Вот дети, сбившиеся с пути, ибо лишены наставления в вере. Они останавливаются — и дождь кончается. «Смотри, какие в этих домах бедные люди, какая убогая на них одежда!» Они так все понимают — эти дети, лишенные ласки! Мамочка, люби меня покрепче! Они подпрыгивают, их умелые пируэты суть эволюция интеллекта.

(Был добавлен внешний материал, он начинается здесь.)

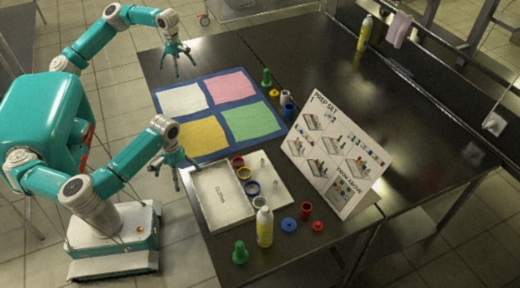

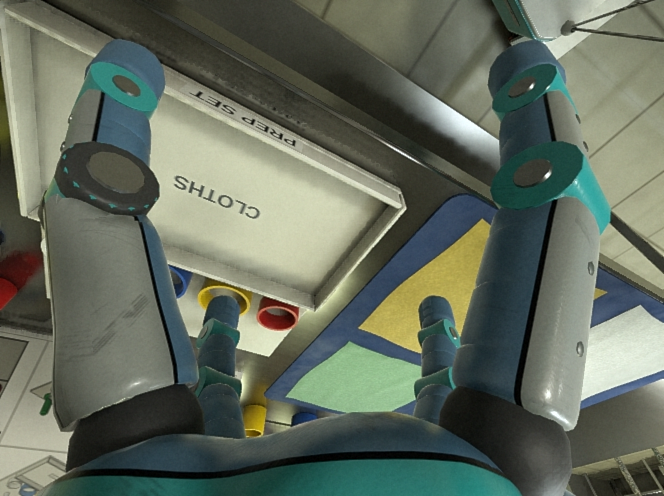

Вот женщины, которые лишены любви, они вспоминают. Они вновь и вновь возвращаются к своим хрупким надеждам. Они не молятся, но помнят себя набожными. В сумерках они съеживаются, как старые церкви. Они отступницы, их пальцы могли бы сплести соломенные венцы. С наступлением дня они исчезают, они утешились в тишине. Они открыли множество дверей: матерям хотелось защитить колыбели, чтобы новорожденные не оказались обделенными; когда они склонялись над своими малышами, те улыбались, зная их доброту.

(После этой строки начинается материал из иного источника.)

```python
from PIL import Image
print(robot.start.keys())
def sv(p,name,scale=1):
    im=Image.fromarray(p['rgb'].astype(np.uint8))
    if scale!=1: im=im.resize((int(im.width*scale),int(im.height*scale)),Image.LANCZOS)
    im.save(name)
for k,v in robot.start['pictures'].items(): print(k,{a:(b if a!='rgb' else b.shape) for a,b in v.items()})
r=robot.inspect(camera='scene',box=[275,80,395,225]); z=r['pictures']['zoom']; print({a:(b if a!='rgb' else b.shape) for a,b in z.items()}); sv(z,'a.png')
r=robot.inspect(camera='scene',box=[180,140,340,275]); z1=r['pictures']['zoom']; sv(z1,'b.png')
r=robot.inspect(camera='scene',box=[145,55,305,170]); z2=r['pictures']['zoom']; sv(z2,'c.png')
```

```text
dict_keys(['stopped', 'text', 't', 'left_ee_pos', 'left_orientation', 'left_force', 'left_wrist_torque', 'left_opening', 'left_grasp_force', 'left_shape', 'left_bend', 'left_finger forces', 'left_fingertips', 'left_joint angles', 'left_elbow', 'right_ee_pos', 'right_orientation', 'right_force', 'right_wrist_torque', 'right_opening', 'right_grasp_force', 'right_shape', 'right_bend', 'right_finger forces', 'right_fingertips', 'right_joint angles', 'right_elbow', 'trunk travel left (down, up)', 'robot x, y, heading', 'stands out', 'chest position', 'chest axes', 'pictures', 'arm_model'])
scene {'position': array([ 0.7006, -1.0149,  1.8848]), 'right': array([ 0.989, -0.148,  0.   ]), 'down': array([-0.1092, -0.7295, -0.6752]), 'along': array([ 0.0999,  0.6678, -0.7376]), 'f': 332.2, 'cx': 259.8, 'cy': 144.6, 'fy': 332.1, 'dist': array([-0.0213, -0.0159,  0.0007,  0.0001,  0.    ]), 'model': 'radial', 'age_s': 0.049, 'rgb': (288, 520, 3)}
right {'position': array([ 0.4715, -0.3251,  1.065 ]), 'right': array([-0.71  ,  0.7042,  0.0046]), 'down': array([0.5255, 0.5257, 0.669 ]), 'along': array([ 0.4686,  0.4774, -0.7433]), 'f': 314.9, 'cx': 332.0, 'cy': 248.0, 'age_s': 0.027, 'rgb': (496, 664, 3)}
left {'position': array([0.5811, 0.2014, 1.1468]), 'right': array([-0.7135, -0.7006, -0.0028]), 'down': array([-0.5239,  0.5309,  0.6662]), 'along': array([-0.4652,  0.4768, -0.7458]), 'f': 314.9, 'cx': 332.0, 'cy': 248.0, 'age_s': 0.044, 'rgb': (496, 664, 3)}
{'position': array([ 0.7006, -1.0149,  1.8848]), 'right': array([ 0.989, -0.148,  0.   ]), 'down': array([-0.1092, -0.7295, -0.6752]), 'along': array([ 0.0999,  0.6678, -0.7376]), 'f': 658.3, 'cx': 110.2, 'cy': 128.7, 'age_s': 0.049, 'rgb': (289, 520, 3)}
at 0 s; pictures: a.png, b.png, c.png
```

Они привыкли благодарить, их предплечья вздрагивают подобно тому, как дрожат их веки.
Окутанные холодным туманом, застыли в ожидании старики; они ни о чем не думают, поскольку одним только детям свойственно размышлять. Их глаза устремлены к неведомым краям, их волосы отвердели, их все еще занимают глупые ссоры, — эти старики умеют просить милостыню, не выказывая смирения.
Вот другие нищие, изнуренные жизнью. Увечные, безногие, недоумки. Они изумляются, узнав, что достигли цели, — по-прежнему голубой, но это вовсе не горизонт. На старости лет они превратились в безумцев, подобных тем царям, что владеют, говорят, целыми стадами слонов, переносящих на спинах маленькие крепости. А вот путешественники, которые не различают, где цветы, где звезды.

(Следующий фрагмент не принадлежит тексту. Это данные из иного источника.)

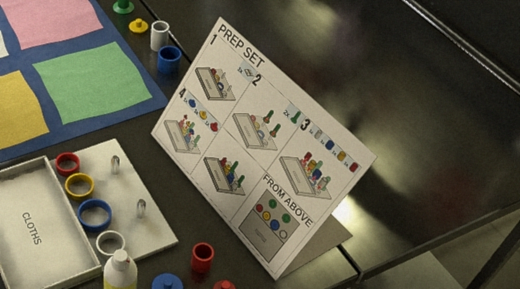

Вот молодые люди, дряхлые, как быки, уже умирающие к двадцати пяти годам, — они привели младенцев, вскормленных грудью луны.
Ясным днем женщины умолкают и становятся подобны ангелам; их взгляды трепещут.
Из опаски они прячут улыбки. Они ждут, чтобы стало страшно, тогда они смогут исповедаться в невинных грехах.
* * *
Расположившись в пространстве времени, Пикассо прожил эту живопись, мягкую и голубую, как влажная бездна, — и сострадательную.
От сострадания Пикассо стал еще жестче. Площади оказались опорой повешенному, вытянутому напротив городских фасадов, над головами уклончивых прохожих. Казненные в ожидании искупителя. Чудотворная веревка нависала над мансардами, оконные стекла вспыхивали от пламени цветов на подоконниках.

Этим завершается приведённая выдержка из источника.